Hal tersebut disampaikan Munawwar pada dialog terkait eksistensi syariat Islam di Aceh yang diselenggarakan Dewan Mahasiswa (Dema) Fakultas Syariah dan Ekonomi Islam UIN Ar-Raniry Banda Aceh.
Dijelaskan, para pengusung paham tersebut memberi slogan humanisme dalam gerakan mereka. “Padahal Islam selain mengusung misi Hifzunnafs (menjaga jiwa/humanisme), juga mengusung agenda hifzudiin (menjaga agama), menjaga harta, keturunan dan pemeliharaan terhadap harta,” kata dia menambahkan.
Menurut Munawar, para pengusung paham “sepilis” tersebut terus berusaha memperburuk pandangan tentang syariat Islam dengan harapan mendapatkan kucuran dana dari luar.
“Contohnya seperti saat penertiban ondong-ondong di Aceh Singkil, kemudian pengusung ‘sepilis’ itu mempropagandakan seolah yang terjadi adalah penutupan geraja dan pengengkangan terhadap kebebasan beragama di Aceh, padahal terbukti bahwa Aceh sangat toleran dalam beragama,” kata Munawwar menambahkan.

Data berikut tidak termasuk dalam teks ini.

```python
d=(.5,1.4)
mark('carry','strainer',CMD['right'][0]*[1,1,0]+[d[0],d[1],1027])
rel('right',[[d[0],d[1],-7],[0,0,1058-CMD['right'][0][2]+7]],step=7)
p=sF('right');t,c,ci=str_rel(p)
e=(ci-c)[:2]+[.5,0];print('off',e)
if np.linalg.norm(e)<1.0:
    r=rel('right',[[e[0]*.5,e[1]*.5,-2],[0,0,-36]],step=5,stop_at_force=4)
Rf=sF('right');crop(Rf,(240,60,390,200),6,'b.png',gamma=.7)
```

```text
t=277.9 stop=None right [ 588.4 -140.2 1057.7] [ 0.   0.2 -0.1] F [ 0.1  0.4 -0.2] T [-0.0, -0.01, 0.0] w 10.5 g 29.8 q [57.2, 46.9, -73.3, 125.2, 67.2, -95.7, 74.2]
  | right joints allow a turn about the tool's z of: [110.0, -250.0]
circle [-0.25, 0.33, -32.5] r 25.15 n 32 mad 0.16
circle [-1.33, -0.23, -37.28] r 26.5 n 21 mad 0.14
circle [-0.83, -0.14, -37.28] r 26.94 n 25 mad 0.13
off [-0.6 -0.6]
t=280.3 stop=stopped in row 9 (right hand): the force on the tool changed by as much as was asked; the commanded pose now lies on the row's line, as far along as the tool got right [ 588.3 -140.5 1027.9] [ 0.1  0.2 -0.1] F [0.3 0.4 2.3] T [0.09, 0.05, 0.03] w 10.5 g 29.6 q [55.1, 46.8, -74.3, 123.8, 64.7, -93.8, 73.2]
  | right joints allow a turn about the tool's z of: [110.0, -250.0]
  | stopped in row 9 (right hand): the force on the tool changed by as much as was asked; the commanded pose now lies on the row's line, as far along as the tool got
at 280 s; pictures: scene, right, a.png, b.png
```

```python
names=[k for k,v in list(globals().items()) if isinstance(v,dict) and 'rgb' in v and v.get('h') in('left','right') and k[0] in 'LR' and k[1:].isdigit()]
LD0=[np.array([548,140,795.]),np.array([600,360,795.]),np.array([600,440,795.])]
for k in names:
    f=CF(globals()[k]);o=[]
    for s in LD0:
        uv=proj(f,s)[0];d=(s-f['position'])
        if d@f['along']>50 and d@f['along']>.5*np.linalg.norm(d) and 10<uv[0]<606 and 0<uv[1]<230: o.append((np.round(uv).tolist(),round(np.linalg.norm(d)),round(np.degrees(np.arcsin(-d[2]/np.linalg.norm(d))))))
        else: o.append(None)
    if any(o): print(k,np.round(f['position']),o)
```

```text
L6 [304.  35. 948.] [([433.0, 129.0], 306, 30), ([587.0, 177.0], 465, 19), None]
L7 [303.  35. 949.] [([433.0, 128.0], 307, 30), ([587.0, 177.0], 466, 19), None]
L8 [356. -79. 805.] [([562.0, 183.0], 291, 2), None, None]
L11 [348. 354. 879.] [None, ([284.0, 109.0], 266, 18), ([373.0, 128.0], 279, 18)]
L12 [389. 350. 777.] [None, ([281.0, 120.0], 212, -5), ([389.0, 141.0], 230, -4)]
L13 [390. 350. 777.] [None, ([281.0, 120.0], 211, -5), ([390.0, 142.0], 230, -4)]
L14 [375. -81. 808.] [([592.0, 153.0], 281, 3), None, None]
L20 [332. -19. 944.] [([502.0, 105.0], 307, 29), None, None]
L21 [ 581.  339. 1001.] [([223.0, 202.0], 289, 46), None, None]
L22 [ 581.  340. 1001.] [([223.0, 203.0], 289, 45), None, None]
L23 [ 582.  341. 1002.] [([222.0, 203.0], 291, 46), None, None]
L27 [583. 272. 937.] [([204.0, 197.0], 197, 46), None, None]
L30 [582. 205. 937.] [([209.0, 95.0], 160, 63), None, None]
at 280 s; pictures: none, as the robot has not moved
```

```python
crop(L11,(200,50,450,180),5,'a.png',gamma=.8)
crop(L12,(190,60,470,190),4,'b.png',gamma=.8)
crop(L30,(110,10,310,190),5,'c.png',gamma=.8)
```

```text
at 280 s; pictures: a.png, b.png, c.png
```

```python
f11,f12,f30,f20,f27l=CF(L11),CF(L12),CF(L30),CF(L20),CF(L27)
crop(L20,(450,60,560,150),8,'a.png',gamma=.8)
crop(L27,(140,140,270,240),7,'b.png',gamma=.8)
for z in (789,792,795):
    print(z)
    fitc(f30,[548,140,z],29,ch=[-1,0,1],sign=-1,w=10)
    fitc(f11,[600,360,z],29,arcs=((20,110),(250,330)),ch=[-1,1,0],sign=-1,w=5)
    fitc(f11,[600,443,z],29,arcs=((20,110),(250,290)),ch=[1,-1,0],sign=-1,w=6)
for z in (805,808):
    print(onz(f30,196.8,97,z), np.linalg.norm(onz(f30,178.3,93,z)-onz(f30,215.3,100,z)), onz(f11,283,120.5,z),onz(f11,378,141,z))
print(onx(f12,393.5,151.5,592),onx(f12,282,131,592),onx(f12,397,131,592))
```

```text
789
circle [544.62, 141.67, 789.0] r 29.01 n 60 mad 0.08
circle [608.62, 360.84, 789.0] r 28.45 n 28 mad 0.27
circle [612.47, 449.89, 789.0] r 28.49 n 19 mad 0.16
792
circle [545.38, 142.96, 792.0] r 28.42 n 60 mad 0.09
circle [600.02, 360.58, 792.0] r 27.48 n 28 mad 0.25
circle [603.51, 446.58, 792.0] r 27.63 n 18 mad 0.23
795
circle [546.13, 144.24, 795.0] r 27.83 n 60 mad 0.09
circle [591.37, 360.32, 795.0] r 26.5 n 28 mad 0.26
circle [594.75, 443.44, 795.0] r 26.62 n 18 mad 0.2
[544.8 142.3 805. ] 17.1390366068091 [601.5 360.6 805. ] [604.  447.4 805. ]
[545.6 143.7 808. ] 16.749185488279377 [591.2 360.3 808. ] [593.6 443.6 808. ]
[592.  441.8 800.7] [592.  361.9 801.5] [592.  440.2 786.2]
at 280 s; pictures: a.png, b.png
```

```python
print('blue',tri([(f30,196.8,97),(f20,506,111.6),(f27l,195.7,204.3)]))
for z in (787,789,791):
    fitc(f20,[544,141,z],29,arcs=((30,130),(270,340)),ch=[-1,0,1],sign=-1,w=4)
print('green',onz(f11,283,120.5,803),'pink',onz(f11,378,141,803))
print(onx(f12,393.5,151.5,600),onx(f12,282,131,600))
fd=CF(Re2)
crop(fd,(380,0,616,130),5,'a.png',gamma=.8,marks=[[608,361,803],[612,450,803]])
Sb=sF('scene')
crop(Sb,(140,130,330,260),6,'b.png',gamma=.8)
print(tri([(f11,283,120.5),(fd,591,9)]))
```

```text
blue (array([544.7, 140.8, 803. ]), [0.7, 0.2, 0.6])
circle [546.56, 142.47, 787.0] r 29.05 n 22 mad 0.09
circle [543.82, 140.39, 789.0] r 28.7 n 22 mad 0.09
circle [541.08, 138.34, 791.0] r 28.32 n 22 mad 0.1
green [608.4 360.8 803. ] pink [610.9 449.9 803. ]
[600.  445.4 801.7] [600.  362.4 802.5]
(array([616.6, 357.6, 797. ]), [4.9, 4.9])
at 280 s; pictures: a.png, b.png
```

Ditegaskan, umat Islam di Aceh dan pihak-pihak terkait Syariat Islam sangat menjunjung tinggi adanya pluralitas di Aceh, tapi bukan pluralisme agama, ” kata dia menegaskan.
Sementara itu, Kepala Dinas Syariat Islam Kota Langsa Ibrahim A Latif mengatakan penegakan Syariat Islam di daerahnya ditekankan pada dua hal, yaitu “amar bil makruf” (menyuruh kepada yang baik) dan “nahi munkar” (mencegah dari kemungkaran).
“Amar makruf dilakukan dengan pembinaan oleh ulama-ulama, teungku-teungku dayah, ustaz, Khatib Jumat dan sebagainya. Sementara proses ‘nahi munkar’ ditegakkan lewat Polisi Wilayatul Hisbah,” katanya menjelaskan.
Namun Ibrahim A Latif mengakui, banyak fitnah dalam penerapan syariat Islam di Langsa, tapi pihaknya tetap komitmen dalam penerapannya. Saat ini penerapan syariat Islam di Langsa mengalami kemajuan.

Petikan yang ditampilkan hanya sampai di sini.